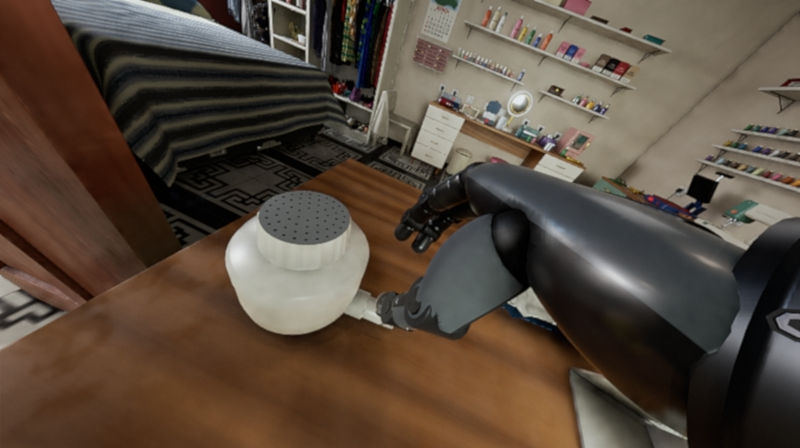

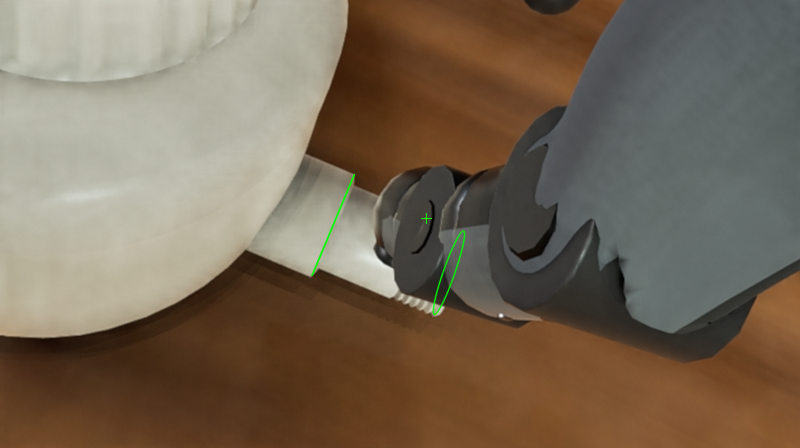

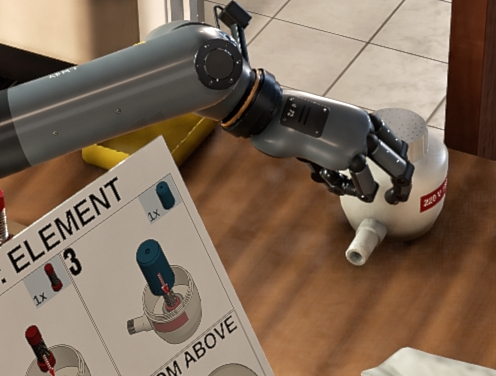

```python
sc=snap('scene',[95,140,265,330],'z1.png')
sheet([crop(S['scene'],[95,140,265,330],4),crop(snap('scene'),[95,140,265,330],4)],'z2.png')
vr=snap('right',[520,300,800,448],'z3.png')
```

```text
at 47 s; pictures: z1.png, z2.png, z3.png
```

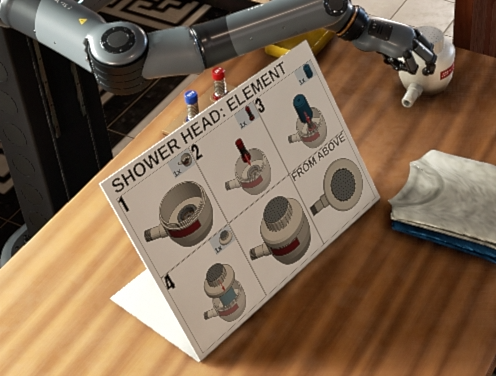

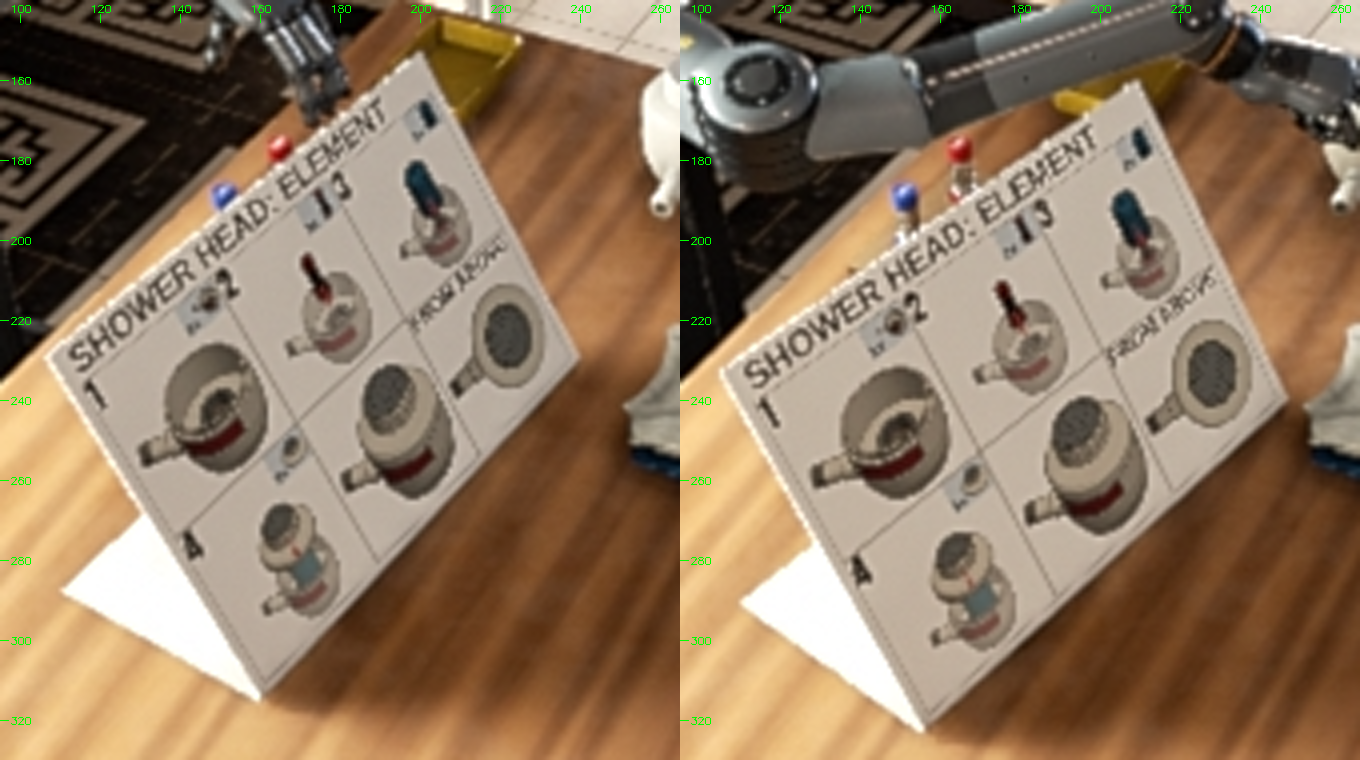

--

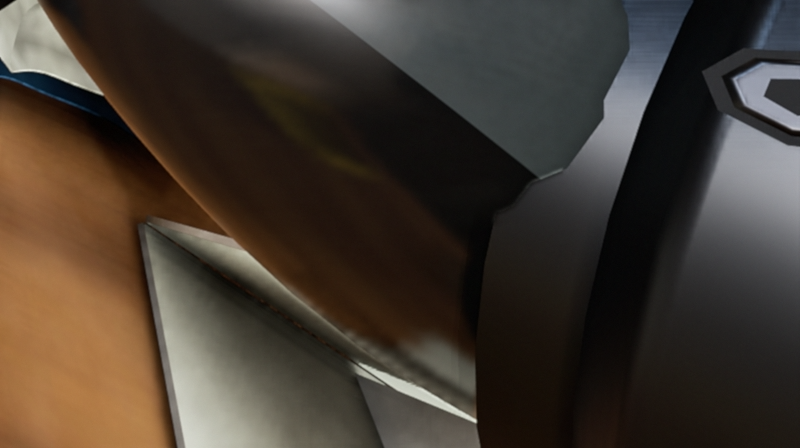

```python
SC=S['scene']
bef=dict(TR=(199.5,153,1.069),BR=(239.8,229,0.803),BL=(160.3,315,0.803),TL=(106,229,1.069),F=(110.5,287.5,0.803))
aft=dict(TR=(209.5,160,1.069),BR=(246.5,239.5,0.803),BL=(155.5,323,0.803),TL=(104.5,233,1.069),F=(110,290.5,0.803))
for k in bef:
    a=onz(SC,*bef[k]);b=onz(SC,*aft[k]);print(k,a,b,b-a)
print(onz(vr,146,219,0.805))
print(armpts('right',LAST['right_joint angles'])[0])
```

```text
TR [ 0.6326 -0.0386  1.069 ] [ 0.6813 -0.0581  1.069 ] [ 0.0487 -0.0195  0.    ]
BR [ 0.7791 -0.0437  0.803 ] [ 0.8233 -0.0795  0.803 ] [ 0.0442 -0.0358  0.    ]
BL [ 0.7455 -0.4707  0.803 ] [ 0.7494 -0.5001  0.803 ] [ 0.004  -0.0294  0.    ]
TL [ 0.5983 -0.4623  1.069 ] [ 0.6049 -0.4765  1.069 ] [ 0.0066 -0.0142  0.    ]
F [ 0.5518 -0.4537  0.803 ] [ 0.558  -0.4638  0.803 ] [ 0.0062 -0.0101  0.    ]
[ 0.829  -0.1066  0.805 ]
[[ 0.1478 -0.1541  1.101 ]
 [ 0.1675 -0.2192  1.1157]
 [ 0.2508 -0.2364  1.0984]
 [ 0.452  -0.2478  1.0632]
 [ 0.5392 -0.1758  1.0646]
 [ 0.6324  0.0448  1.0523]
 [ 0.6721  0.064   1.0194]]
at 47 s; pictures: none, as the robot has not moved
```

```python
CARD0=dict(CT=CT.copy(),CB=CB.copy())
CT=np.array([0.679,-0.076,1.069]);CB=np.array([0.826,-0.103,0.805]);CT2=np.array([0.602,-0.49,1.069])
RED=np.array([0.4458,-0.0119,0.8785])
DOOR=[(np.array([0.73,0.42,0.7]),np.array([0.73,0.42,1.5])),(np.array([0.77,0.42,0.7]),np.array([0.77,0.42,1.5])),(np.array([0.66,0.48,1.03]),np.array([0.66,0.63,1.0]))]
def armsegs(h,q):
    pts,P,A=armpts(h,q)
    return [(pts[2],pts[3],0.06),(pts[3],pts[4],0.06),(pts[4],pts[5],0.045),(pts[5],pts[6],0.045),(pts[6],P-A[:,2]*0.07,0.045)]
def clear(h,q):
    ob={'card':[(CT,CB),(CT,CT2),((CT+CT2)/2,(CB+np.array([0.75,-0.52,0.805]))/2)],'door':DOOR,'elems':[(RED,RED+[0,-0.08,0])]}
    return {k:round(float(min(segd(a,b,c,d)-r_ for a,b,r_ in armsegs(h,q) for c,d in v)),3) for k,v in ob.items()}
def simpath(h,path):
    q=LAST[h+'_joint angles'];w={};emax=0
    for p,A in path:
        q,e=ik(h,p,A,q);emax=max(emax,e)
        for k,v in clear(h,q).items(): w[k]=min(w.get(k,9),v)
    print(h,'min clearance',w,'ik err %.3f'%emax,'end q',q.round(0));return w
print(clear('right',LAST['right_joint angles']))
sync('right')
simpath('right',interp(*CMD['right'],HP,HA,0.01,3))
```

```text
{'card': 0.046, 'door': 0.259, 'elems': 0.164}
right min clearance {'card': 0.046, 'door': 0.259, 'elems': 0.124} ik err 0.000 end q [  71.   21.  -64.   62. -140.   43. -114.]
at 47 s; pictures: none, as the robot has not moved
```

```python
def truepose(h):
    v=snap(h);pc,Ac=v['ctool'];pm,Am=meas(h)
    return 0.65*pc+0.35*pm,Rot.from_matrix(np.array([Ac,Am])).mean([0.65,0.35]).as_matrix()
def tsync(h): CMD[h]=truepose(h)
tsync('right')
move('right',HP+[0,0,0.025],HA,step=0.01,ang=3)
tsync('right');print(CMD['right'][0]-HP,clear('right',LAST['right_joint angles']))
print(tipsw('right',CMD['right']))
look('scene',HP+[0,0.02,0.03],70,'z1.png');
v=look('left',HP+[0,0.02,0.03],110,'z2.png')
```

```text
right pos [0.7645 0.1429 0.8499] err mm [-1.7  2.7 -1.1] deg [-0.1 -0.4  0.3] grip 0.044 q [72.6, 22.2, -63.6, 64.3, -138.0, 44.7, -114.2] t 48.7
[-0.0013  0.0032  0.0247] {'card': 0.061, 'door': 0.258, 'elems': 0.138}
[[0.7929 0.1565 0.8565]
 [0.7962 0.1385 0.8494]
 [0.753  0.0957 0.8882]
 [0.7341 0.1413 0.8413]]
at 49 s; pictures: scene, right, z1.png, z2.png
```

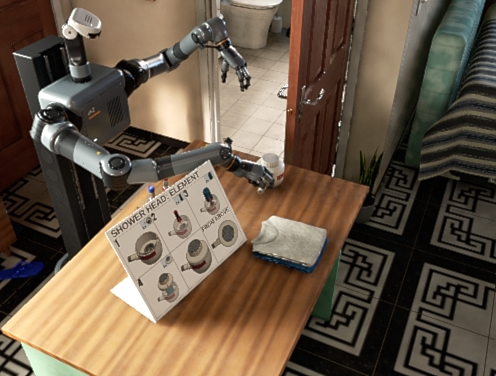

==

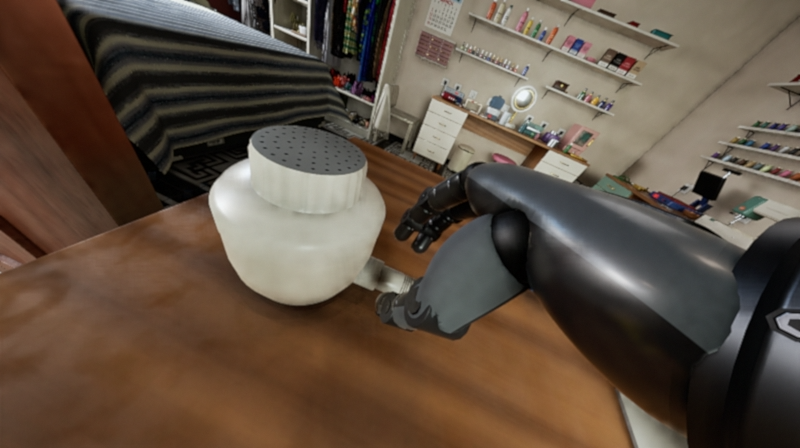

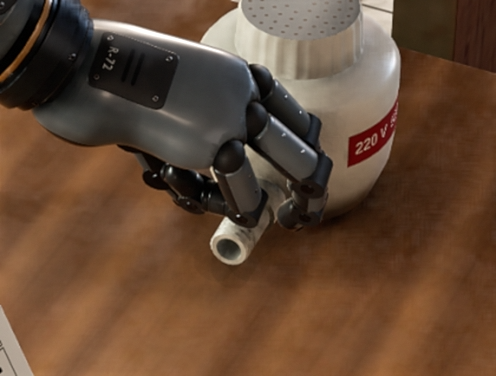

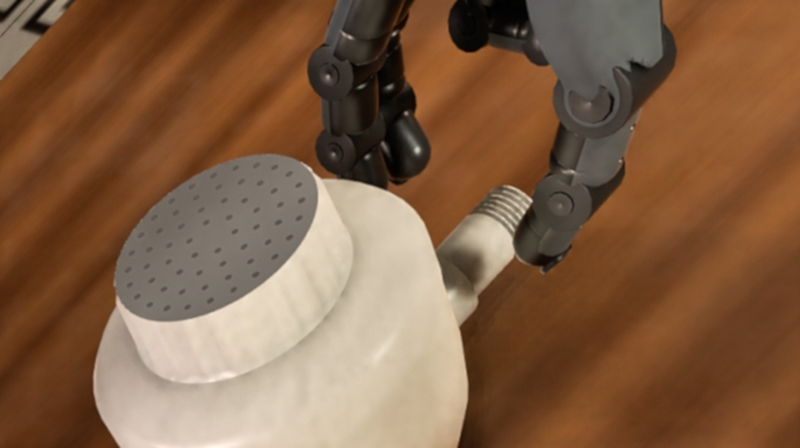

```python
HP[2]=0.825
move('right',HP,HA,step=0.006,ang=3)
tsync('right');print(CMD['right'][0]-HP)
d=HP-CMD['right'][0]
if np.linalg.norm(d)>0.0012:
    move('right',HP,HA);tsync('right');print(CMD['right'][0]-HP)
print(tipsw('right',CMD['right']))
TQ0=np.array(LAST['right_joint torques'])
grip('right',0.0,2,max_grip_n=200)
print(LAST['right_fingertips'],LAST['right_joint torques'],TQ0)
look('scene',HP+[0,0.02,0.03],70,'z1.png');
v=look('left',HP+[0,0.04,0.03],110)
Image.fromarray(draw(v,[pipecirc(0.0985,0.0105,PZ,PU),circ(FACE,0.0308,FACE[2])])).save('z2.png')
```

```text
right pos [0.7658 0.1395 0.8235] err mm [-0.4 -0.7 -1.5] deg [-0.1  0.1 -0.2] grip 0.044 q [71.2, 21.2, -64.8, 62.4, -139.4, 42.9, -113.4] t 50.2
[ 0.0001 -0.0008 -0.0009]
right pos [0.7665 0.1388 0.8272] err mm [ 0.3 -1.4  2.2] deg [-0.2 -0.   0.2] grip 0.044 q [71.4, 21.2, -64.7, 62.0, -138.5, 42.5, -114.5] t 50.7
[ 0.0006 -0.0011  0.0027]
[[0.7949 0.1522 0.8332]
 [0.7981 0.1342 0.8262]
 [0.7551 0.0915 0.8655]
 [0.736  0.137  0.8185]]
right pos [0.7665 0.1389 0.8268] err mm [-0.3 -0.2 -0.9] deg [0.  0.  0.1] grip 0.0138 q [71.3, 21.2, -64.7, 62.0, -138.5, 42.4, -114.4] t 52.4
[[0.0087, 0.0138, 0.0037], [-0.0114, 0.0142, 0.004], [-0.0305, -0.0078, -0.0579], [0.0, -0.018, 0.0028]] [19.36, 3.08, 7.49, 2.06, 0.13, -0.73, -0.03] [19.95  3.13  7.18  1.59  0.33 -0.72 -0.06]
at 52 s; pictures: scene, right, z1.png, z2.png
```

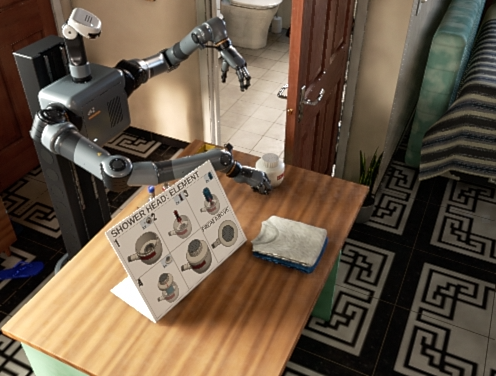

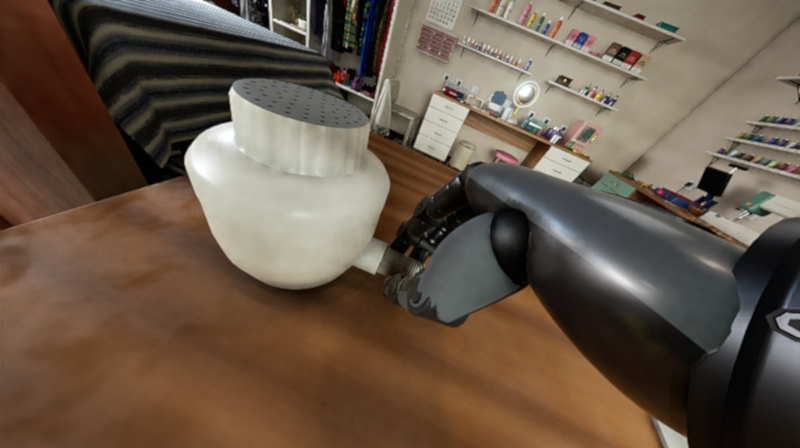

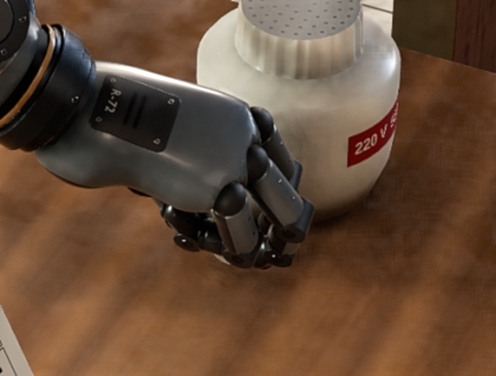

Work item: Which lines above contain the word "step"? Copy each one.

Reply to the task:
move('right',HP+[0,0,0.025],HA,step=0.01,ang=3)
move('right',HP,HA,step=0.006,ang=3)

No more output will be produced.